8. Foxcatcher (2014)
Enraged by jealousy, loneliness, and privilege, Du Pont who plays the exceptional role of Steve Carell hires the sibling champions Channing Tatum and Mark Ruffalo to tutor his private wrestling team for future Olympic glory.
What unfolds is a stunning dissection of what propels individuals towards victory and success, and the disastrous power that comes with it. Miller was justly awarded the best director prize at Cannes for his deeply uneasy work.
9. Race (2016)
In this movie, Stephan James portrays the role of a 22-year-old athlete, who encountered racial discrimination at home even before he won a place on the US Olympics team.

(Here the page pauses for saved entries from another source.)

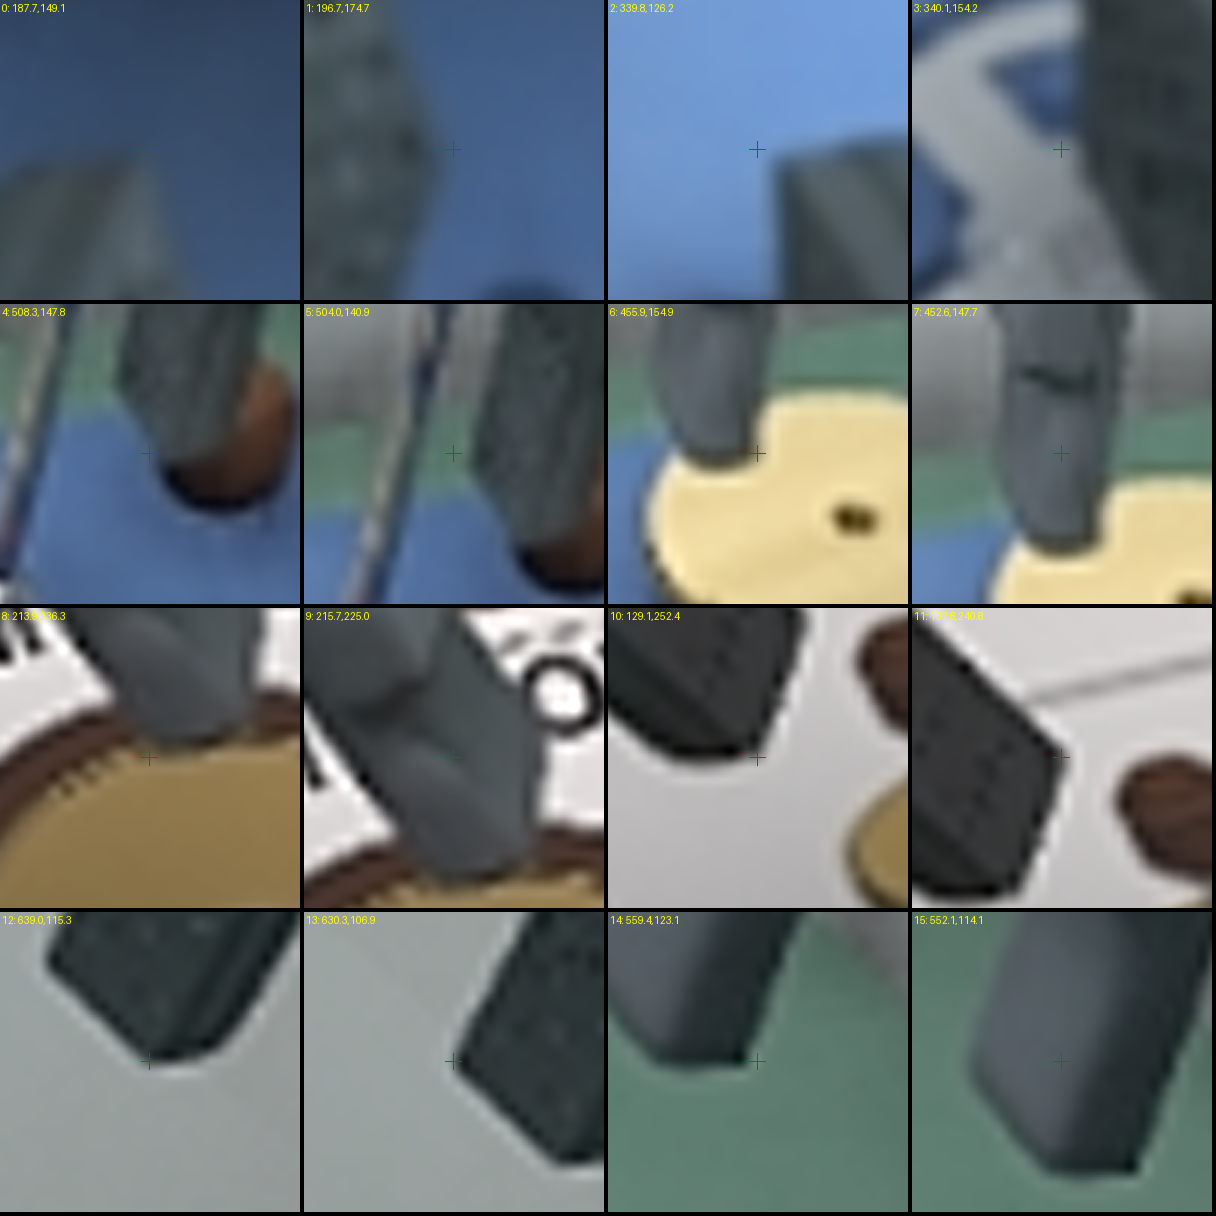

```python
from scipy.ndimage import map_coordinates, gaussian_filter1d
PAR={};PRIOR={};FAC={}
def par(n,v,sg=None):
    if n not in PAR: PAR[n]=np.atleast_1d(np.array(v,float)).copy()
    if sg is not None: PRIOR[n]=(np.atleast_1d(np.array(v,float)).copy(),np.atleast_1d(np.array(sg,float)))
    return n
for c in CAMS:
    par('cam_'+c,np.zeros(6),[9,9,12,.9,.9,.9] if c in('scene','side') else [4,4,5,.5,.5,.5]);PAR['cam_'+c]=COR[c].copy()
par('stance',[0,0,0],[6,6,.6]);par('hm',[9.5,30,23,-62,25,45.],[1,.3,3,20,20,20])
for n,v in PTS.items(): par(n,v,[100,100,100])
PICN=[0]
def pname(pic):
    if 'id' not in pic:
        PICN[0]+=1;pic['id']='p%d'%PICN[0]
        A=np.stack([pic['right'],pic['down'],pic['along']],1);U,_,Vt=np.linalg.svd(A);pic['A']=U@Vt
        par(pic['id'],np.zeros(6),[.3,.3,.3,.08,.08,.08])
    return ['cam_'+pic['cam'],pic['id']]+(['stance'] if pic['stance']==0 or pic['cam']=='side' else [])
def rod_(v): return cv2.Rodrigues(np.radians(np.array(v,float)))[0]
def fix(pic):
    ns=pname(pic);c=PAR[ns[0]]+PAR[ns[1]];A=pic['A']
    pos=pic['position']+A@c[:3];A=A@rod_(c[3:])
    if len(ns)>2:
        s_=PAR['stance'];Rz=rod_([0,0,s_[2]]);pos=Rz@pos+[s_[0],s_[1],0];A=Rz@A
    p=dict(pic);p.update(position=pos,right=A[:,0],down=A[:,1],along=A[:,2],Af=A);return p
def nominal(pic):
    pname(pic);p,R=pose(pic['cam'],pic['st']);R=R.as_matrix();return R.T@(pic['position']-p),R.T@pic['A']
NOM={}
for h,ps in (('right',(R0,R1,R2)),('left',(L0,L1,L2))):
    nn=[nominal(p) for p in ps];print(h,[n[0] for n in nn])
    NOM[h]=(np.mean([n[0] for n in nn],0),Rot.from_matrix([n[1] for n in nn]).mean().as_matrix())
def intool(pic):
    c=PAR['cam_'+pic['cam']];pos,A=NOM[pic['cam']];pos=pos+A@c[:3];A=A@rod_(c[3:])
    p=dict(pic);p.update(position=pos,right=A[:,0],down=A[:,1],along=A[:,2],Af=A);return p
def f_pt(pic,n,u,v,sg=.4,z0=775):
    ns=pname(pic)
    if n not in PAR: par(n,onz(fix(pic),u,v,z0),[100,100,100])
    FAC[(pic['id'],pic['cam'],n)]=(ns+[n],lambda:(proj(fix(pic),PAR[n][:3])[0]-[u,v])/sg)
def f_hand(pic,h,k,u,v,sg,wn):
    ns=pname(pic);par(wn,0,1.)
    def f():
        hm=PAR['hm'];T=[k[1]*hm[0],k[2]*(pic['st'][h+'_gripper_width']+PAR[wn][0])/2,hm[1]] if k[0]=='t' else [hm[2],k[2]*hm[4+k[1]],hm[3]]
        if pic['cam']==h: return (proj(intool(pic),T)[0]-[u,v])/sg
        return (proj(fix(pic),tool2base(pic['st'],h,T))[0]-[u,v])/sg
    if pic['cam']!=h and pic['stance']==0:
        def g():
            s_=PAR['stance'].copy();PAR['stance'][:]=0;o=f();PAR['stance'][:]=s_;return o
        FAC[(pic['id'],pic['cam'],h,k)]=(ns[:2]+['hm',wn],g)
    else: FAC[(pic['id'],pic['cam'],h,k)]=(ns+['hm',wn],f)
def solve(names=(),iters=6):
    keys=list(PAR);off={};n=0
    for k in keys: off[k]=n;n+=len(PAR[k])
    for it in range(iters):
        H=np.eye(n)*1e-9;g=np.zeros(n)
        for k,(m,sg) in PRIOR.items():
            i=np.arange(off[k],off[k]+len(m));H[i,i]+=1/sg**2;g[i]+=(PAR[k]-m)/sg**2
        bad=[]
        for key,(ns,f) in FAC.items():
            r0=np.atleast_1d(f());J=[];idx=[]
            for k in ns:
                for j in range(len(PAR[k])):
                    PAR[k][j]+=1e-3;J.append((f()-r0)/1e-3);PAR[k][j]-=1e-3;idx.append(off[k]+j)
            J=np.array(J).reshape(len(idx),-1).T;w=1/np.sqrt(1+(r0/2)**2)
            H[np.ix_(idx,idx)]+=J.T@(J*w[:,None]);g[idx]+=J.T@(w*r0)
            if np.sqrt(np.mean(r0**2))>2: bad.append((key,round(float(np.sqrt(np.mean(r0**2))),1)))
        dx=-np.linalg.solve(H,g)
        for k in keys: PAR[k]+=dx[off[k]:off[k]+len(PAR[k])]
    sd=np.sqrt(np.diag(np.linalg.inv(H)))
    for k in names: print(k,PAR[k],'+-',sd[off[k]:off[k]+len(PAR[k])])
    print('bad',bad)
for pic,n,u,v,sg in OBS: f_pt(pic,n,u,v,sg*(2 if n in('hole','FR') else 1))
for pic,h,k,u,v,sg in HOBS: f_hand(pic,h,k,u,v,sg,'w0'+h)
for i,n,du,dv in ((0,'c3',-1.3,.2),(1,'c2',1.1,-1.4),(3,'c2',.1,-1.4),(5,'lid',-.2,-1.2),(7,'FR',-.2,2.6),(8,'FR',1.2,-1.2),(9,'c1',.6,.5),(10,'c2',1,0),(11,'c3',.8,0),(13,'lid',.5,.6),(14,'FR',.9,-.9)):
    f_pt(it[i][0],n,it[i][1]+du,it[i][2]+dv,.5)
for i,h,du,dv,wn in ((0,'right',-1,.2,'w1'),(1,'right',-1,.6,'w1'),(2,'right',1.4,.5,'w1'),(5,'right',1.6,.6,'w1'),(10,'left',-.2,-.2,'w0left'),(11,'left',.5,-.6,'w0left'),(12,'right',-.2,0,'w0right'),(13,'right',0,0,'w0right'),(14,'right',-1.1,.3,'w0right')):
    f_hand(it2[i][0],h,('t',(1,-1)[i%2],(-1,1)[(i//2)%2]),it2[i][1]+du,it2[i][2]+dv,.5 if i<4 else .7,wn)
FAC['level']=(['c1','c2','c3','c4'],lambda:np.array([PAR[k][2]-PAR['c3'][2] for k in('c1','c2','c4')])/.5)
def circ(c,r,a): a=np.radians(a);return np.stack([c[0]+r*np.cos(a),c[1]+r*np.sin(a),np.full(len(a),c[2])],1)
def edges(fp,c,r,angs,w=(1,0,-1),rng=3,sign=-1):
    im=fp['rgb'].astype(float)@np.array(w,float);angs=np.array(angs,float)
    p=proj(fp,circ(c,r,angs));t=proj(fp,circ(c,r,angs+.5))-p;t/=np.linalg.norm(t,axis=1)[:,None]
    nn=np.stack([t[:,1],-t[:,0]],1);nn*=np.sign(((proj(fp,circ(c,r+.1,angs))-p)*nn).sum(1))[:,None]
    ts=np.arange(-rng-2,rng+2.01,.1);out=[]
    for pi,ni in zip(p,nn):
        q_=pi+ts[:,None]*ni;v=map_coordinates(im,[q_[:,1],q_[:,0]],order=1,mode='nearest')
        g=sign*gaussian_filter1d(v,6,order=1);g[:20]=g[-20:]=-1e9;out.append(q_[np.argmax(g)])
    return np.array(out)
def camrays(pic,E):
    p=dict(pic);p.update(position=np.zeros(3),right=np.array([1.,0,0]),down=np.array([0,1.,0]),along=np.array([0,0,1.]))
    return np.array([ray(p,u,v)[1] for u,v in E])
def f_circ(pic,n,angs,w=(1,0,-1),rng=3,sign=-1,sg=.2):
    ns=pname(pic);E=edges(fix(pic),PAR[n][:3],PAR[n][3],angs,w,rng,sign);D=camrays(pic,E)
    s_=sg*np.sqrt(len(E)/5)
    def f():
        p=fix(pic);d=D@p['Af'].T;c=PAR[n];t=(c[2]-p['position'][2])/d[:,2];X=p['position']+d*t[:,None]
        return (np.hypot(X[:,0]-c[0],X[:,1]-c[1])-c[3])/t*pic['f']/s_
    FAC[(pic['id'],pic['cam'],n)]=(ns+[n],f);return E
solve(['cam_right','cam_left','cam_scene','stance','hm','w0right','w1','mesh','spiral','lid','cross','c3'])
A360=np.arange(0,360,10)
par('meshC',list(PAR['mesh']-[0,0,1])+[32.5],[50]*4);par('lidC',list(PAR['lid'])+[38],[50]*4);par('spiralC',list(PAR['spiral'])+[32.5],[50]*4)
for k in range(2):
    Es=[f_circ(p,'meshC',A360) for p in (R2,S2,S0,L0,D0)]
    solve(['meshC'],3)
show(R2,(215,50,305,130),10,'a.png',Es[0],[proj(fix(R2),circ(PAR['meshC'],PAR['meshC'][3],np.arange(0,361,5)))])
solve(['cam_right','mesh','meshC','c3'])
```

The film revolves around the political thoughts in the run-up to the games, how the United States deemed striking them in protest at Nazi Germany’s racism towards the black and Jewish athletes, and how the National Association for the Advancement of Coloured People manipulated Owens for him not to compete.
10. I, Tonya (2017)
Margot Robbie is extraordinary in this creative pseudo-documentary that throws into question every facet of her roller-coaster working-class existence, from her abusive mother played by an Oscar-winning Allison Janney to her live-wire husband played by Sebastian Stan, to allegations that she planned an attack on her skating opponent Nancy Kerrigan.
A biting irony on tabloid sensationalism and our insatiable ambition to destroy our heroes, I, Tonya has zero to do with the Olympic spirit, yet remains no less entertaining.